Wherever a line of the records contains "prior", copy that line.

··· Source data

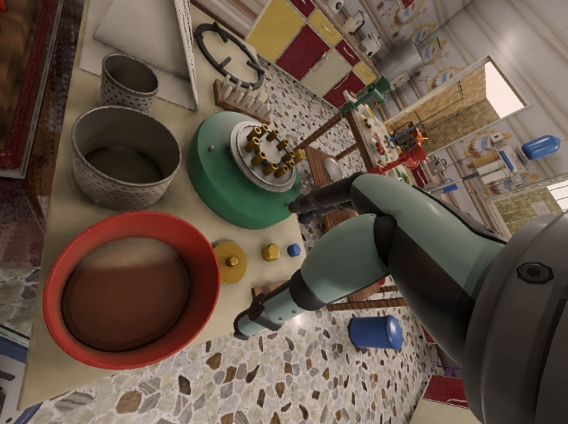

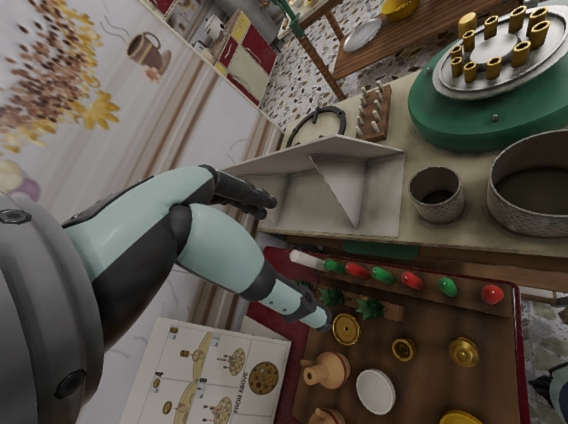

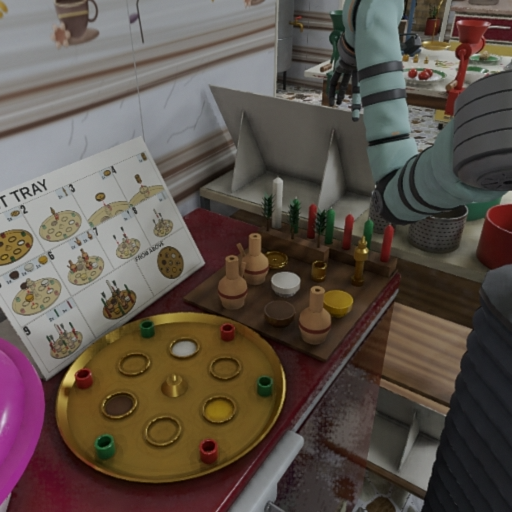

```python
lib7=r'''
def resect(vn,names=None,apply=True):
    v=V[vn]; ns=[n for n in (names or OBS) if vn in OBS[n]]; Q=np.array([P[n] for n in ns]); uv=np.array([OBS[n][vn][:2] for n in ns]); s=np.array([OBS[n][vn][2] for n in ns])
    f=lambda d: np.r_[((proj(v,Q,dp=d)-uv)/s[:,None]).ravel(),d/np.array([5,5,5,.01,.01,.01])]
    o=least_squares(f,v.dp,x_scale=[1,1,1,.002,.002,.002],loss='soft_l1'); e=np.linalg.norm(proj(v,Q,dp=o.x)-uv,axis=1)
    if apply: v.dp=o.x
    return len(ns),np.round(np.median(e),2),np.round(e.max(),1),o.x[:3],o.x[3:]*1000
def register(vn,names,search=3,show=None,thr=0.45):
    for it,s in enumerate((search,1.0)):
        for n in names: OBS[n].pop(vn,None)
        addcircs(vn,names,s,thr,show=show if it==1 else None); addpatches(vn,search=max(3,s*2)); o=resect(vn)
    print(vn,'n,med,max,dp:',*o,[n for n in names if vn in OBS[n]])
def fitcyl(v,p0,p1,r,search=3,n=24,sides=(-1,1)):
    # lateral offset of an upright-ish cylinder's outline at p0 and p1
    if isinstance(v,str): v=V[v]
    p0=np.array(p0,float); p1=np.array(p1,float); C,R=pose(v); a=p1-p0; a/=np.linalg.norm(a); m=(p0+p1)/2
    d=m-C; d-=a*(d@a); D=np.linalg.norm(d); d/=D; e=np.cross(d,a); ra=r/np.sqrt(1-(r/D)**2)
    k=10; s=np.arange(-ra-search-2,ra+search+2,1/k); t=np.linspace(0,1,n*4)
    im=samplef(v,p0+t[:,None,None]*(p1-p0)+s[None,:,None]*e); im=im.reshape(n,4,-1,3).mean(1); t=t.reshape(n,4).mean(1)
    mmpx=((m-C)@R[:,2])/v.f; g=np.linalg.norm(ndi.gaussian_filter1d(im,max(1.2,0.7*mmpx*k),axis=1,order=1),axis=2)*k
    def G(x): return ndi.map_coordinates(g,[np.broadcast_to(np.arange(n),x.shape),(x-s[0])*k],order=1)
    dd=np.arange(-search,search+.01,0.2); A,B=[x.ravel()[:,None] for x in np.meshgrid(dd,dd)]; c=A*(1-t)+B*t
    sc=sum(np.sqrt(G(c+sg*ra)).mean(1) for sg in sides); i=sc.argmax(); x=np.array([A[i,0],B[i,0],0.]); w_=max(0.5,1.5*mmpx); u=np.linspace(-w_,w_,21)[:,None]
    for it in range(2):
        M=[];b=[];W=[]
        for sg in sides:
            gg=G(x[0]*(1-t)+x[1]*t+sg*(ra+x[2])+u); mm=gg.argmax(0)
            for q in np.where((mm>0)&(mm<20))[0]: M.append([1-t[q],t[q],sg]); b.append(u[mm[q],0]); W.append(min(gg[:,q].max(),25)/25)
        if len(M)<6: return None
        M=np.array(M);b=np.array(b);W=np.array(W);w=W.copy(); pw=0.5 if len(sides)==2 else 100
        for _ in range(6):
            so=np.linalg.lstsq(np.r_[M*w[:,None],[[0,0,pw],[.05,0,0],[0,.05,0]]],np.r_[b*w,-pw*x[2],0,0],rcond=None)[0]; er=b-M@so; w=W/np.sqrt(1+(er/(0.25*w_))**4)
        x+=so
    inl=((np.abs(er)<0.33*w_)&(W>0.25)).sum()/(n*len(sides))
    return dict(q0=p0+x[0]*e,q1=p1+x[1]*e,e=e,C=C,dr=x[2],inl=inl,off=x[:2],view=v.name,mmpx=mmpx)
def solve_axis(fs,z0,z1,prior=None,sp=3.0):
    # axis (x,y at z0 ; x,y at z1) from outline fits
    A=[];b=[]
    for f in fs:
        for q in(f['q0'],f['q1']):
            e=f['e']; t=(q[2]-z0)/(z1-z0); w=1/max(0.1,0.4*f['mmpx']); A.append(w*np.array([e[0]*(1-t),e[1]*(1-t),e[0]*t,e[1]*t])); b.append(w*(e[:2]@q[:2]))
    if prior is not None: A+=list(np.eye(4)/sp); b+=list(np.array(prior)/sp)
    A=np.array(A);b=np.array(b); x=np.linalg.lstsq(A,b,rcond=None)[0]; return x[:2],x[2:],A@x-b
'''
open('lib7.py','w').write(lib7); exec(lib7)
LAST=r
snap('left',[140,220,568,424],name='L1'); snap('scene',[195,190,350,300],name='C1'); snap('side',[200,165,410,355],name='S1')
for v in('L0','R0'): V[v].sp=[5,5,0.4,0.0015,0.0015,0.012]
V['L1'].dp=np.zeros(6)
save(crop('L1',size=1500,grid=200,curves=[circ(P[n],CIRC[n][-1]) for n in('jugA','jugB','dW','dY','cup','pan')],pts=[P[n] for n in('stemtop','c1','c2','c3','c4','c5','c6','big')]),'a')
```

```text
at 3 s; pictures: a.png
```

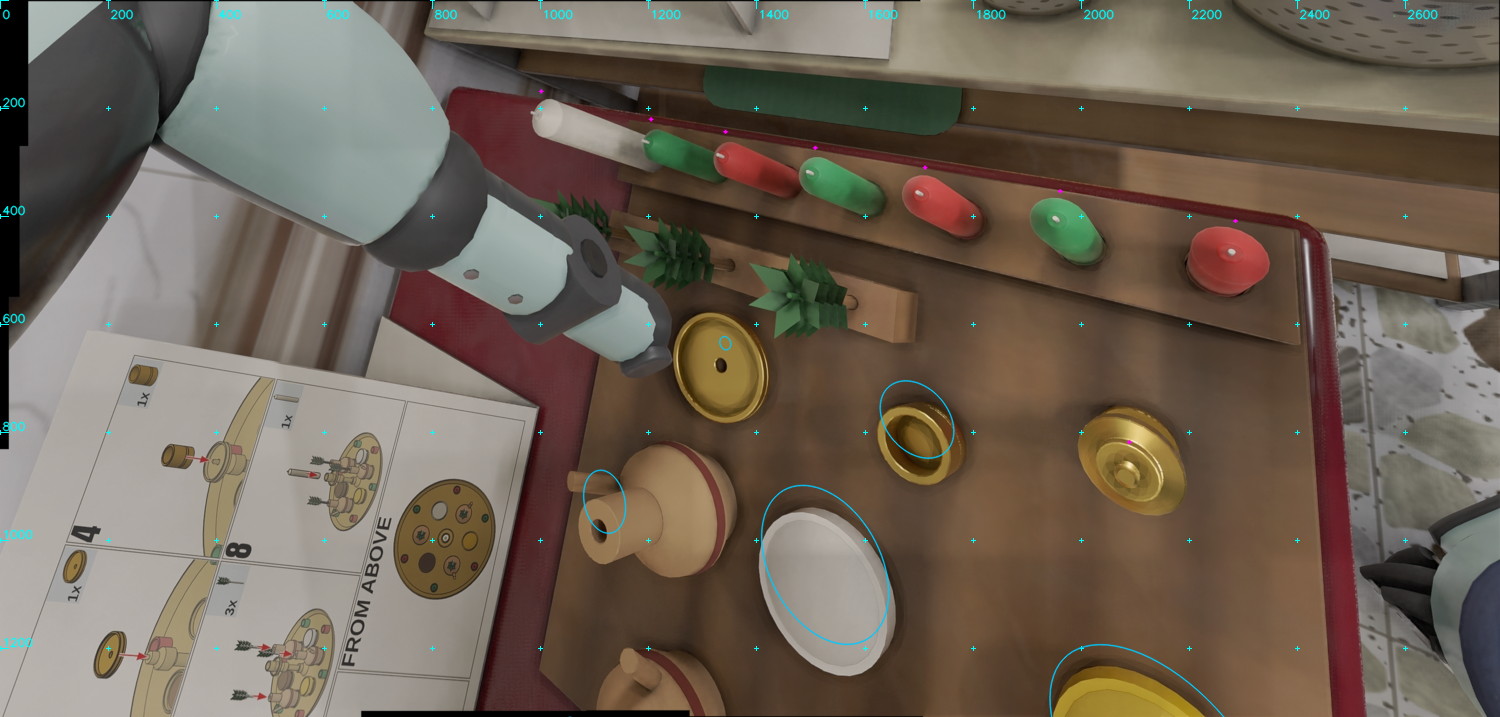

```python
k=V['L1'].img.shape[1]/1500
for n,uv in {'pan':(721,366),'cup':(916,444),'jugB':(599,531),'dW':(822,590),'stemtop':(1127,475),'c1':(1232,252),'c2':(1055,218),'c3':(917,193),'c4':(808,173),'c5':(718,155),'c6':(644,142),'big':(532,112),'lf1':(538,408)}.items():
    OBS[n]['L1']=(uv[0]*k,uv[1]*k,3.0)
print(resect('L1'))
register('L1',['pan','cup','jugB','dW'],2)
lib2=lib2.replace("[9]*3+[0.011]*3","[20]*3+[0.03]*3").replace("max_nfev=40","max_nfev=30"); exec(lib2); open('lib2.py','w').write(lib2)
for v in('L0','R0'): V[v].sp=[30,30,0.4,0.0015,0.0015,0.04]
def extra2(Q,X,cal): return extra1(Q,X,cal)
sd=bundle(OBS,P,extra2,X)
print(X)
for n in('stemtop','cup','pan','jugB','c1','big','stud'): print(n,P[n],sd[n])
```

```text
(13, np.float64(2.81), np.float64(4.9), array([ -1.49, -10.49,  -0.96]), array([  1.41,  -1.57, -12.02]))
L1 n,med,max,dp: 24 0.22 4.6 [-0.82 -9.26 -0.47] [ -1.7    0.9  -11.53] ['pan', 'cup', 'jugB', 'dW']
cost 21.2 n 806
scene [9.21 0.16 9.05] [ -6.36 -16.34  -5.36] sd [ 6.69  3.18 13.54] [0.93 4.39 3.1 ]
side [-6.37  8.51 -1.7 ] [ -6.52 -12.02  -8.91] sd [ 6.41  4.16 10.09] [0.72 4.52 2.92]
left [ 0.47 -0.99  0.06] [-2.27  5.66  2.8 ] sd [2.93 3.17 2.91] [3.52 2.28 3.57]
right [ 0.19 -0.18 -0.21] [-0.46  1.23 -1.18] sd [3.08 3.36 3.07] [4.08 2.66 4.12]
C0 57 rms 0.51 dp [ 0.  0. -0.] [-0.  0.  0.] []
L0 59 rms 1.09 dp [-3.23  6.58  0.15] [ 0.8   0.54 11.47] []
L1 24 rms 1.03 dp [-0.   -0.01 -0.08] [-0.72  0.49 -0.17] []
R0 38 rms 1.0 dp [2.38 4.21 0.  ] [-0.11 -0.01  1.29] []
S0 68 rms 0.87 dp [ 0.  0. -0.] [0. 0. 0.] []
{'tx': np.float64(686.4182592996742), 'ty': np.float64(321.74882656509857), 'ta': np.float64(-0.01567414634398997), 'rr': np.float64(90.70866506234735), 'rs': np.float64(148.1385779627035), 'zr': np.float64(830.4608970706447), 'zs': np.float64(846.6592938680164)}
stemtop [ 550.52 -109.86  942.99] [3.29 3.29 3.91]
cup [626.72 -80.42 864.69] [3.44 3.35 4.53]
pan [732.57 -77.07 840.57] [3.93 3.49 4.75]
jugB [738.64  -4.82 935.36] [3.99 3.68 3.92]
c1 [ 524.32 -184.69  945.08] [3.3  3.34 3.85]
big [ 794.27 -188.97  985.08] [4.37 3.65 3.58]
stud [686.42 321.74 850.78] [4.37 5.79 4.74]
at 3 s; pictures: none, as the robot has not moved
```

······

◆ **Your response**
def solve_axis(fs,z0,z1,prior=None,sp=3.0):
    if prior is not None: A+=list(np.eye(4)/sp); b+=list(np.array(prior)/sp)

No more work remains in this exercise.